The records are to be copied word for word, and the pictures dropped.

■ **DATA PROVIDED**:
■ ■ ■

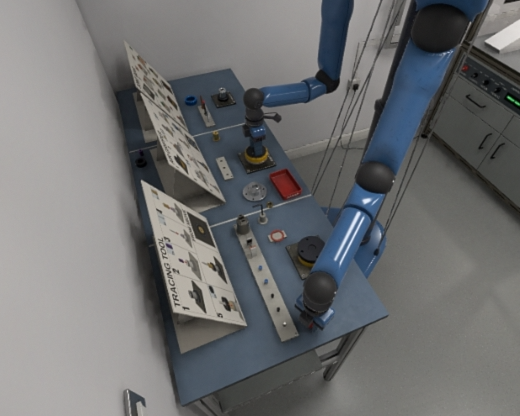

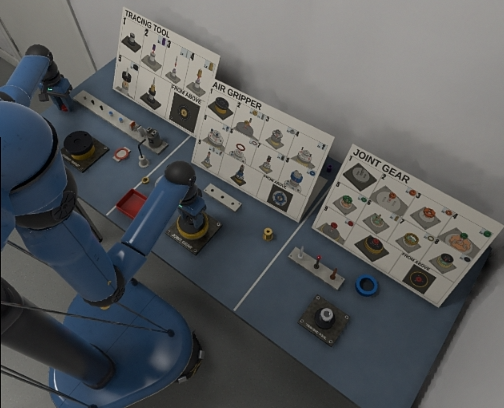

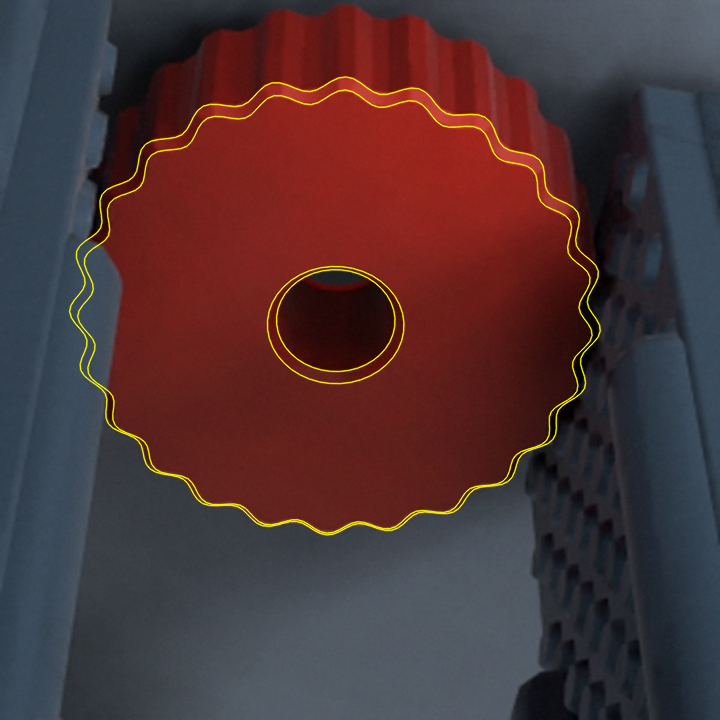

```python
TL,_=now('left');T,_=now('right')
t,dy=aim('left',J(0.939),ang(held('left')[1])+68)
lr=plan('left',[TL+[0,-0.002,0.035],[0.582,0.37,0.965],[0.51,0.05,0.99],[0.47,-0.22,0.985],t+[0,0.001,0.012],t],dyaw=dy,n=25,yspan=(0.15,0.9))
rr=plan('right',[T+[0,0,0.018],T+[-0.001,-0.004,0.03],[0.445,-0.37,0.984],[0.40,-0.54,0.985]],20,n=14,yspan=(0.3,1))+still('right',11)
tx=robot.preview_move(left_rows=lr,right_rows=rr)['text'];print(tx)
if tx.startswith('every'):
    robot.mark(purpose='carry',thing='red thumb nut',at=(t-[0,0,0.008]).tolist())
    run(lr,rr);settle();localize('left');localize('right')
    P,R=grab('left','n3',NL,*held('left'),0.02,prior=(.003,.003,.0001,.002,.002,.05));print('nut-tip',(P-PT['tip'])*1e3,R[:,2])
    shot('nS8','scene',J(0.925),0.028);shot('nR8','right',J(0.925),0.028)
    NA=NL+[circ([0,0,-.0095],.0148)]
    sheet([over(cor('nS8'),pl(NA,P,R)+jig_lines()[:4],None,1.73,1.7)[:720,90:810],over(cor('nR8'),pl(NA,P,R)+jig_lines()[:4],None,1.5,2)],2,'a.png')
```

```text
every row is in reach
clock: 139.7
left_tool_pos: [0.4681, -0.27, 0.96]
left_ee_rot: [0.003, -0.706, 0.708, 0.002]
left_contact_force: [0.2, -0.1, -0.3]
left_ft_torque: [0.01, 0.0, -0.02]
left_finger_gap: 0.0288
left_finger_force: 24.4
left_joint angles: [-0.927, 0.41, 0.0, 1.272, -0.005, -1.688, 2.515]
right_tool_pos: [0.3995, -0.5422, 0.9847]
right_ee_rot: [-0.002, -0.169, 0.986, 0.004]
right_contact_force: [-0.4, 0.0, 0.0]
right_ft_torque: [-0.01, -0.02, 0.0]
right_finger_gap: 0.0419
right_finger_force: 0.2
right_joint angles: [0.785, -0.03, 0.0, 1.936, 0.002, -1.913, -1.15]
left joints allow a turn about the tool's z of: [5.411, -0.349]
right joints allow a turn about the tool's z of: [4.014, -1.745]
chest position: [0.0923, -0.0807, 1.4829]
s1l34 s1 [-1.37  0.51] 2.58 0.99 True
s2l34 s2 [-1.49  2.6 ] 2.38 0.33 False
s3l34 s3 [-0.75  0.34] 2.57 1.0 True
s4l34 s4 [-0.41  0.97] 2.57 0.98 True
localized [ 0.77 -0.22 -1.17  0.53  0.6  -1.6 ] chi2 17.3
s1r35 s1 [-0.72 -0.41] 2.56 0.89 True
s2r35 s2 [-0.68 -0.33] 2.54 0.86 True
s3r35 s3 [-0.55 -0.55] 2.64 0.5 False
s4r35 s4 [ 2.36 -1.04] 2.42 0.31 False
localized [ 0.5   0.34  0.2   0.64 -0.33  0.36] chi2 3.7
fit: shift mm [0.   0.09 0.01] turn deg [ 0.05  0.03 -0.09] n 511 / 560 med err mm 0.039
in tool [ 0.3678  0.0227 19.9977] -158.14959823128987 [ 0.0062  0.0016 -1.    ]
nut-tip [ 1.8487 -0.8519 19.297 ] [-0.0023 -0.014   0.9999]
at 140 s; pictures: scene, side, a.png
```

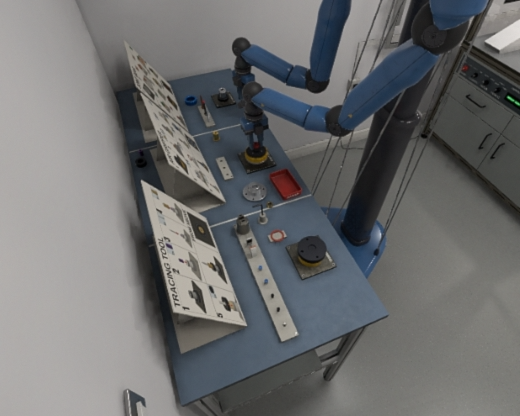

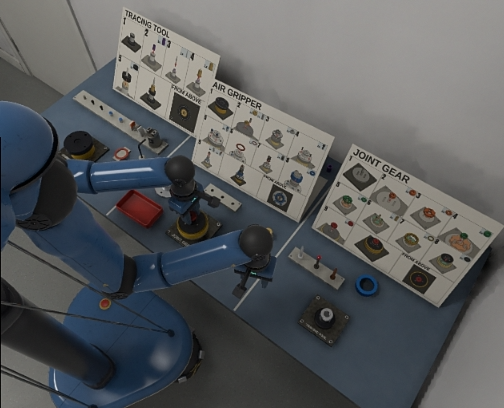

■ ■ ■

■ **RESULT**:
```python
TL,_=now('left');T,_=now('right')
t,dy=aim('left',J(0.939),ang(held('left')[1])+68)
lr=plan('left',[TL+[0,-0.002,0.035],[0.582,0.37,0.965],[0.51,0.05,0.99],[0.47,-0.22,0.985],t+[0,0.001,0.012],t],dyaw=dy,n=25,yspan=(0.15,0.9))
rr=plan('right',[T+[0,0,0.018],T+[-0.001,-0.004,0.03],[0.445,-0.37,0.984],[0.40,-0.54,0.985]],20,n=14,yspan=(0.3,1))+still('right',11)
tx=robot.preview_move(left_rows=lr,right_rows=rr)['text'];print(tx)
if tx.startswith('every'):
    robot.mark(purpose='carry',thing='red thumb nut',at=(t-[0,0,0.008]).tolist())
    run(lr,rr);settle();localize('left');localize('right')
    P,R=grab('left','n3',NL,*held('left'),0.02,prior=(.003,.003,.0001,.002,.002,.05));print('nut-tip',(P-PT['tip'])*1e3,R[:,2])
    shot('nS8','scene',J(0.925),0.028);shot('nR8','right',J(0.925),0.028)
    NA=NL+[circ([0,0,-.0095],.0148)]
    sheet([over(cor('nS8'),pl(NA,P,R)+jig_lines()[:4],None,1.73,1.7)[:720,90:810],over(cor('nR8'),pl(NA,P,R)+jig_lines()[:4],None,1.5,2)],2,'a.png')
```

```text
every row is in reach
clock: 139.7
left_tool_pos: [0.4681, -0.27, 0.96]
left_ee_rot: [0.003, -0.706, 0.708, 0.002]
left_contact_force: [0.2, -0.1, -0.3]
left_ft_torque: [0.01, 0.0, -0.02]
left_finger_gap: 0.0288
left_finger_force: 24.4
left_joint angles: [-0.927, 0.41, 0.0, 1.272, -0.005, -1.688, 2.515]
right_tool_pos: [0.3995, -0.5422, 0.9847]
right_ee_rot: [-0.002, -0.169, 0.986, 0.004]
right_contact_force: [-0.4, 0.0, 0.0]
right_ft_torque: [-0.01, -0.02, 0.0]
right_finger_gap: 0.0419
right_finger_force: 0.2
right_joint angles: [0.785, -0.03, 0.0, 1.936, 0.002, -1.913, -1.15]
left joints allow a turn about the tool's z of: [5.411, -0.349]
right joints allow a turn about the tool's z of: [4.014, -1.745]
chest position: [0.0923, -0.0807, 1.4829]
s1l34 s1 [-1.37  0.51] 2.58 0.99 True
s2l34 s2 [-1.49  2.6 ] 2.38 0.33 False
s3l34 s3 [-0.75  0.34] 2.57 1.0 True
s4l34 s4 [-0.41  0.97] 2.57 0.98 True
localized [ 0.77 -0.22 -1.17  0.53  0.6  -1.6 ] chi2 17.3
s1r35 s1 [-0.72 -0.41] 2.56 0.89 True
s2r35 s2 [-0.68 -0.33] 2.54 0.86 True
s3r35 s3 [-0.55 -0.55] 2.64 0.5 False
s4r35 s4 [ 2.36 -1.04] 2.42 0.31 False
localized [ 0.5   0.34  0.2   0.64 -0.33  0.36] chi2 3.7
fit: shift mm [0.   0.09 0.01] turn deg [ 0.05  0.03 -0.09] n 511 / 560 med err mm 0.039
in tool [ 0.3678  0.0227 19.9977] -158.14959823128987 [ 0.0062  0.0016 -1.    ]
nut-tip [ 1.8487 -0.8519 19.297 ] [-0.0023 -0.014   0.9999]
at 140 s; pictures: scene, side, a.png
```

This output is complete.